Édition Privée (p. 81-82).


XXIII.



CAROLINE, celle des bessonnes mariée à Tit Toine St-Onge, suivit la loi commune. Elle travailla aux champs avec son mari et éleva une famille. Comme sa mère, elle eut trois garçons et deux filles. Le matin, elle attachait les plus jeunes au pied de sa couchette et amenait les aînés avec elle, afin d’aider à la besogne.

Brusquement, elle fut prise de consomption galopante. Mâço et la Scouine vinrent la voir. Elle était au plus mal. Son mari devenant veuf se remarierait pour sûr, et cette idée d’une belle-mère pour ses enfants la tourmentait, l’obsédait.

— Si je meurs, mangez toutes les confitures, leur recommanda-t-elle, un après-midi qu’ils entouraient son lit.

Elle mourut deux jours plus tard.

Pendant une semaine, la Scouine eut charge de la maison. Comme les petits pleuraient, elle les conduisit dans la chambre mortuaire, et leur montrant dans la bière la forme maintenant immobile de celle qu’ils avaient appelé maman :

— Si vous n’êtes pas sages, votre mère viendra vous tirer les orteils la nuit, affirma-t-elle.

Terrifiés par cette menace, les orphelins se tinrent cois, pleurant silencieusement, craignant que celle qui les avait aimés ne leur fit du mal. Comme un hôte malfaisant qui se glisse sous un toit, la peur était entrée dans leur cerveau, y battait la charge, faisait des courses folles, fouettait ces jeunes êtres sans défense. Elle les harcelait la journée, et le soir venu, ils n’osaient dormir. Infiniment malheureux, la solitude et les ténèbres les affolaient. Leurs pieds nus effleuraient nerveusement le plancher et dans leur couche, ils se recroquevillaient, se serraient en rond les uns contre les autres dans une attente angoissante. Épouvantés, ils ne pouvaient fermer les yeux et soudain, éclataient en sanglots.

St-Onge, le veuf, fit dignement les choses. Il commanda des funérailles de première classe et retint le corbillard à deux chevaux.

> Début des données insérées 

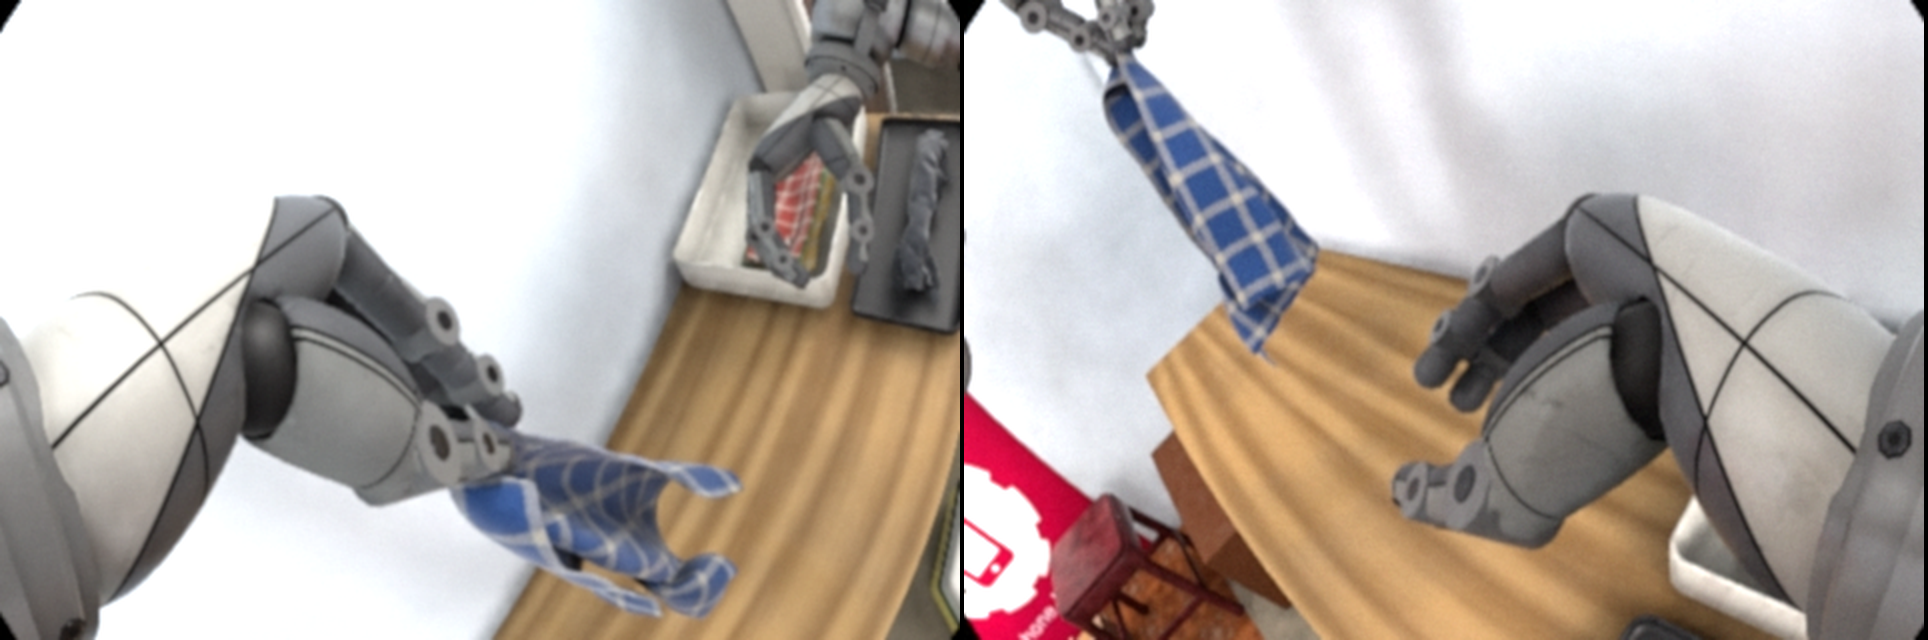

De retour à la maison, la Scouine s’empressait d’aller raconter à la mère Lecomte la pompe de la cérémonie.

— Un beau service, mame Lecomte, un chariot haut comme un voyage de foin.

Et elle accumulait les détails, s’animant, bavardant, gonflée d’orgueilleuse satisfaction. Et voilà qu’elle salivait, que ses grosses lèvres épaisses, lançaient jusque dans la figure de la vieille femme de petits grains humides que celle-ci essuyait avec son tablier bleu. Toute glorieuse, la Scouine déclarait :

— M’sieu l’curé a dit qu’il avait jamais vu d’aussi beau cercueil dans son église, jamais vu d’aussi beau cercueil.